Wokół nas znajduje się wiele drzew. Widzimy je, możemy podziwiać, czy też zachwycać się ich pięknem. Zalicza się je do żywych, ale przecież nie mówią, ani nie mogą się poruszać, czuć, decydować. Są jedynie niemymi świadkami historii. Żyją, ale jakby przez sen. Odnoszę wrażenie, że niektórzy z nas jako swoją egzystencjalną rolę wybrali bycie drzewem. Często nie potrafimy o siebie zawalczyć, nie uświadamiamy sobie pewnych ważnych kwestii, robimy wiele dla kogoś, a bardzo mało czasu poświęcamy dla samych siebie. Przyjmujemy to, co mamy, wcale się z tym nie zgadzając. Odkładamy marzenia na przyszłość, która nigdy nie nadejdzie. Tak jak drzewo przetwarza się w papier, tak pozwalamy się wykorzystywać na rzecz drugiego człowieka. Pracujemy na jego sukces i spełniamy jego sny. A kiedy nadejdzie JA? Egoizm nie jest dobry, ale potrzebna jest nam jego zdrowa dawka. Nie możemy myśleć wyłącznie o sobie, ale jednocześnie musimy o siebie dbać. Dlaczego pozwalamy się pomniejszać, uciszać, pozbawiać skrzydeł? Mamy piękne talenty, zmysły do poznawania świata  oraz najważniejsze - możliwości by odkrywać nieodkryte, zdobywać niezdobyte i osiągać to, co wydaje się być nieosiągalne! Nikt nie ma prawa czynić z nas drzewa. Jeśli ktoś nim jest, to tylko na własne życzenie. Ale można to zmienić. Uśmiechnij się do życia, a odpłaci się tym samym. Tylko w to uwierz. Wokół nas znajduje się wiele drzew. Czas się obudzić.



piątek, 9 września 2016

Słońce ♥

Kiedy ciepłe promyki ogrzewają naszą skórę, to tak jakby sam Bóg zdecydował się przesłać nam kilka pięknych słów. Jakby chciał nas otulić szczęściem, przyoblec w radość i naładować optymizmem. Chociaż słońce jest oddalone od nas o potężną ilość kilometrów, możemy czuć na sobie jego blask.
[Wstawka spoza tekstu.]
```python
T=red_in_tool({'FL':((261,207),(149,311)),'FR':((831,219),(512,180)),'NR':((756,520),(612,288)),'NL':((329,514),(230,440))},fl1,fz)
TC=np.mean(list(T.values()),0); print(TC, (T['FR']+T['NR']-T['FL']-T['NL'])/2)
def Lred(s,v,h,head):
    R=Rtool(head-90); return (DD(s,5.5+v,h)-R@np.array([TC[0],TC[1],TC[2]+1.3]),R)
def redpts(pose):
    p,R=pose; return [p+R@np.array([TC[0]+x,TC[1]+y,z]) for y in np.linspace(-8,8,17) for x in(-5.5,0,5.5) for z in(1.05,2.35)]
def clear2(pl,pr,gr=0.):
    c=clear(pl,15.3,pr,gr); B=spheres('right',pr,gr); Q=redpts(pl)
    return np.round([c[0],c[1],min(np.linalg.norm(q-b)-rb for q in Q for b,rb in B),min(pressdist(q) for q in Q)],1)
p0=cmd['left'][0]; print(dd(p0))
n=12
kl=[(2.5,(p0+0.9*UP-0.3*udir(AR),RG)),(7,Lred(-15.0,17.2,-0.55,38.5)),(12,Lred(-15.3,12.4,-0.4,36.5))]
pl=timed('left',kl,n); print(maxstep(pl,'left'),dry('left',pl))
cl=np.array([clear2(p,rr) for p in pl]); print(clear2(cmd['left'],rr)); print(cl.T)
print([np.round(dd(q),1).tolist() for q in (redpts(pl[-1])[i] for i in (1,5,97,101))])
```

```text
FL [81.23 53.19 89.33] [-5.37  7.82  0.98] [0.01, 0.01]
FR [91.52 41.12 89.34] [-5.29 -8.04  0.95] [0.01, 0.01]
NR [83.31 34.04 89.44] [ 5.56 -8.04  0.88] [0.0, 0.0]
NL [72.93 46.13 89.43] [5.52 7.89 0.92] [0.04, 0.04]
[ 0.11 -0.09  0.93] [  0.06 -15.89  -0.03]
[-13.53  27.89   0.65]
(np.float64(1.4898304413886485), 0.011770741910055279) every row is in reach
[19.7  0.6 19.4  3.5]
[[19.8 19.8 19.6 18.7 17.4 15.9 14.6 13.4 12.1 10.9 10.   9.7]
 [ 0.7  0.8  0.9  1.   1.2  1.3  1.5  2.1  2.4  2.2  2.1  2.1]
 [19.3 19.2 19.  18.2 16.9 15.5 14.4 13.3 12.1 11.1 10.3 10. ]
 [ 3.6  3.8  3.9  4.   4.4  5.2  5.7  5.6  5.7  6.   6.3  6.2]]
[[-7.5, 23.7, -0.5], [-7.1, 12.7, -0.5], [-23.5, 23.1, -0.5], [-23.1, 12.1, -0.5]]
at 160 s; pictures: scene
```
Wydaje nam się, że Bramy Niebios są bardzo wysoko, że są nam odległe, nieosiągalne. Przynajmniej nie w tym życiu. Jednak wszystkim naszym uczuciom i zachowaniom coś towarzyszy. Nigdy nie zostajemy sami ze swoimi problemami . Zawsze znajdzie się jakaś życzliwa osoba, która pomoże nam się podnieść. Kiedy jesteśmy szczęśliwi, są wokół nas ludzie, z którymi możemy dzielić to szczęście. W chwilach zwątpienia trafiamy na słowa, które umacniają nas w siłę. Nie sądzę, aby wszystko to było kwestią przypadku. Bóg ustawia nam na drodze tych, którzy mają wnieść coś wartościowego do naszego trwania. Dostajemy wiele pięknych słów, wskazówek, ciepła. Często nie wiążemy tego ze źródłem. Nie zauważamy, że wszystko co mamy, spłynęło na nas z miłości Stwórcy. To nasza wiara nas uzdrawia, pomaga w najciemniejszych momentach życia, uszczęśliwia i prowadzi do dobrych ludzi. To ten sam Bóg, którego widzimy gdzieś daleko w górze, jest z nami tutaj na Ziemi. Promienie Jego miłości dotykają naszych serc. On daje nam talenty, marzenia. Wszystko czego pragniemy również pochodzi od Niego. On jest obok. On jest osiągalny. Żyjemy Nim, ponieważ jakaś Jego część znajduje się w każdym z nas. Jego obecność dosięga nas tak samo jak promienie słońca. Mamy Go dużo bliżej, niż możemy sobie wyobrazić. Nie jesteśmy sami. Nigdy nie zostaniemy sami. Wobec tego nie chowajmy się w cieniu niewiary. Pozwólmy Bogu na dostarczenie nam całej Jego miłości. Pozwólmy Mu wlać ją w nasze serca. Nie zamykajmy się na Boga. Czym będzie nasze życie bez Niego?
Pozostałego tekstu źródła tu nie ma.